As technologies go, chatbots are not always popular among users. According to research from the online community Chatbots.org, 54% of users in the U.S. found chatbots to be either “not effective” or only “somewhat effective.” Respondents expressed the most frustration with having to repeat information when being passed from a chatbot to a human agent but also reported chatbots “getting stuck and not knowing what to do next.”

These attitudes about chatbots play out in how digital strategists and implementation firms look at chatbots in the user experience mix. “What’s really interesting is how quickly customers are learning the fastest ways to solve problems with the infrastructure provided, particularly among younger cohorts,” says Jake DiMare, a Los Angeles-based digital strategy consultant. “Chatbots excel at understanding intent and filtering through piles of information to find the right answer to a question.
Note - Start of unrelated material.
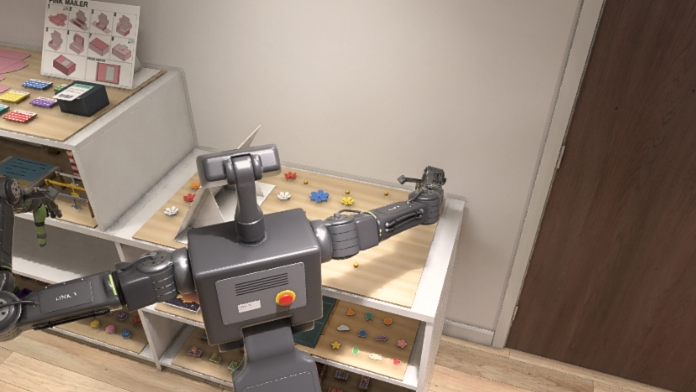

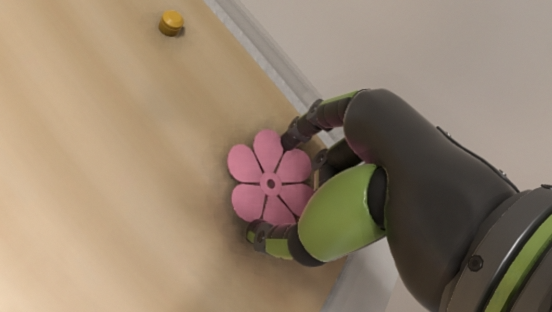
This is very unlike search, which provides all the relevant results and expects the user to find the one that works.”

These factors are combining to drive much more chatbot development. Google entered the space when it acquired the popular API.AI chatbot platform in 2016. At the time of the acquisition, API.AI had 60,000 people developing chatbots on the platform. Since then, Google has renamed the platform Dialogflow and integrated it with Google’s cloud infrastructure. In a sign of how important multilingual and localization are to user experience, Google has increased its language support in the latest version. The original API.AI included 15 languages and a number of additional locales. The new version of Dialogflow does not expand on that number of languages significantly. Instead, Google focused its efforts on allowing developers to include more than one language in a single chatbot instance; now, developers can include up to 15 languages or locales.

With this increased language support, the potential applications have followed. KLM Royal Dutch Airlines is using Dialogflow behind chatbots that support customers during ticketing and check-in as well as a means to check status updates. The user flow can be initiated by the user during the ticketing process when the users are asked if they would like to receive trip updates via Facebook Messenger or other social media and messaging tools. Once they opt in, the users can then interact with KLM via Messenger throughout the trip.
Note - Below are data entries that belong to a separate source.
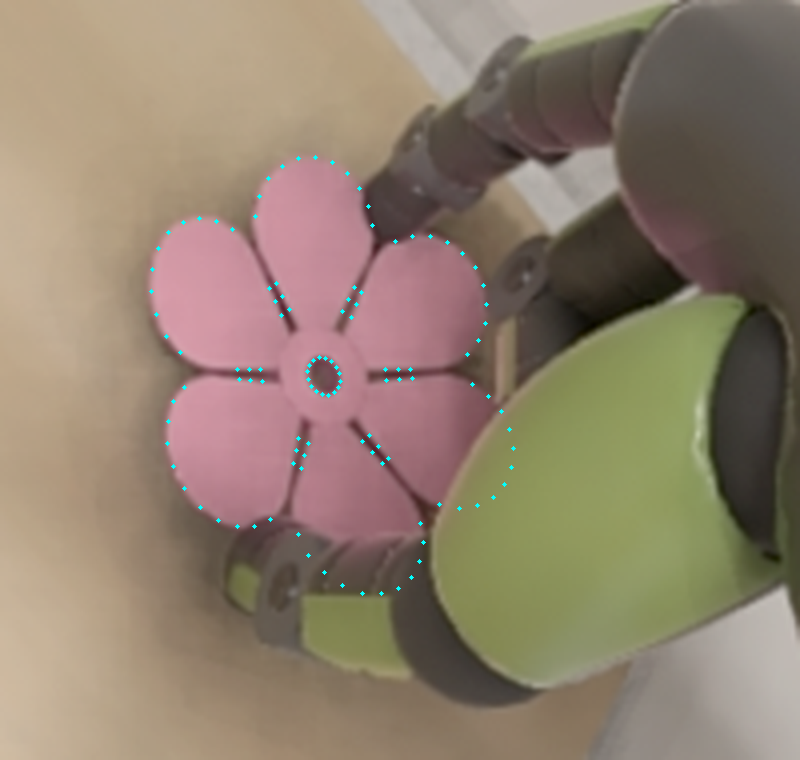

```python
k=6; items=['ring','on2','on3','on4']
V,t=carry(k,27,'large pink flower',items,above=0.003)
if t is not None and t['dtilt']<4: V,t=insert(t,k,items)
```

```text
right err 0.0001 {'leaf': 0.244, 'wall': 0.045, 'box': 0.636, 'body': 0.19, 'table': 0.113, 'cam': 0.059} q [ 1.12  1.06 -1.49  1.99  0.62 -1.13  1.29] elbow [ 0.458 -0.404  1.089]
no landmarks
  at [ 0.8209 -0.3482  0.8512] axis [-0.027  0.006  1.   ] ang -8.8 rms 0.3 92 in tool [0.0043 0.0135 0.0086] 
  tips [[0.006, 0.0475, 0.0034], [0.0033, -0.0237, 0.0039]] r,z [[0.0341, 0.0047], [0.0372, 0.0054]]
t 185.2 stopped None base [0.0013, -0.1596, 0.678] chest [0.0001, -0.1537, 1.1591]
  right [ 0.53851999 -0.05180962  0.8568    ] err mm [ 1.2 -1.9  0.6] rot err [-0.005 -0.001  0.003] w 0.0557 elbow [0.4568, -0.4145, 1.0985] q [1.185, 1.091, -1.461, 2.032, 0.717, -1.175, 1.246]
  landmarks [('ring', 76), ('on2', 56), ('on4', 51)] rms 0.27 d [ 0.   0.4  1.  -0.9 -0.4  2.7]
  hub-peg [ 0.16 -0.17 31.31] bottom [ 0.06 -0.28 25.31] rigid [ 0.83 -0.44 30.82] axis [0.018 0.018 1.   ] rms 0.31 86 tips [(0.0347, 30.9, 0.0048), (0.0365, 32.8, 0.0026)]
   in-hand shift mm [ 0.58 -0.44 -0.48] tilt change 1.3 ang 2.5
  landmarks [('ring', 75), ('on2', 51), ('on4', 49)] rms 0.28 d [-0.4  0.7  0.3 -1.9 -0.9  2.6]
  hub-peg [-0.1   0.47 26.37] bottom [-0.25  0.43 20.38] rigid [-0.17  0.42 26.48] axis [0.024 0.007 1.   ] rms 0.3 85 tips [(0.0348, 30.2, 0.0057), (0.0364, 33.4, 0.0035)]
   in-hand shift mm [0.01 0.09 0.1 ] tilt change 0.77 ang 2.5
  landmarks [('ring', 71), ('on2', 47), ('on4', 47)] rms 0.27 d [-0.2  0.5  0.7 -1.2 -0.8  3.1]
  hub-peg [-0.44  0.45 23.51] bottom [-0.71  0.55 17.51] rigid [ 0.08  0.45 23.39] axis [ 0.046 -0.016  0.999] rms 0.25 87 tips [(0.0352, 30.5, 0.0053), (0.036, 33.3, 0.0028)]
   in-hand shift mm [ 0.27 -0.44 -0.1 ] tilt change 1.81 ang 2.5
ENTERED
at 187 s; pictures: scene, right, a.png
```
Despite what some studies might suggest, chatbots are becoming more and more popular—at least among brands. Martha Senturia, senior user interface designer at PTP, says, “I think the global preference for chatting and texting is so strong, companies would lose a primary mode of communicating with their customers if they ignored it. But it should be done well to represent the brand professionally and appropriately or not done at all.”

But creating chatbots for multilingual audiences presents its own separate set of challenges. Senturia says the challenges include “understanding not only the language in each locale, but the written chat shorthands, abbreviations, use of emojis, and cultural considerations that are different depending on the user’s region. Knowledge of the spoken language is not the same as the written ‘chat’ language, and chatting conventions are not the same from region to region. Using the right degree of formality, appropriate conventions, and the correct writing system (that can differ even for areas where the spoken language is the same or similar) requires linguistic expertise and regional knowledge.”
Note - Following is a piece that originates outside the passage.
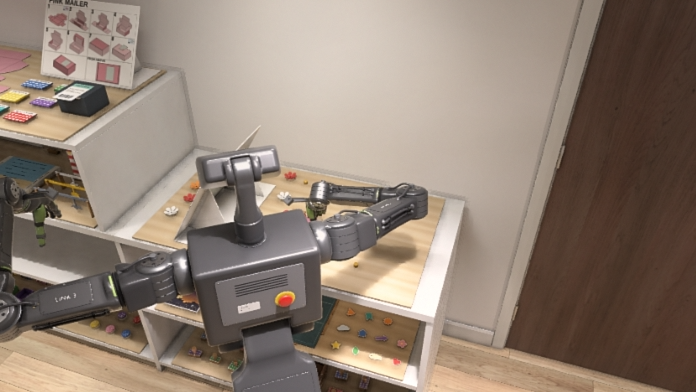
One ambitious multilingual chatbot project is Visabot, a robot that helps people with U.S. immigration. One of the site’s applications enables U.S. citizens to help their spouse get a green card. It guides users through the process by collecting key information from open sources such as LinkedIn, helping the user gather supporting documents (such as birth and marriage certificates), and helping to make sure forms are filled out accurately and completely. As of this writing, Visabot supports English, Mandarin, and Hindi, and, to date, the site has supported more than 100,000 users. Its success has landed its CEO, 27-year-old Artem Goldman, a spot on Forbes’ most recent 30-under-30 list.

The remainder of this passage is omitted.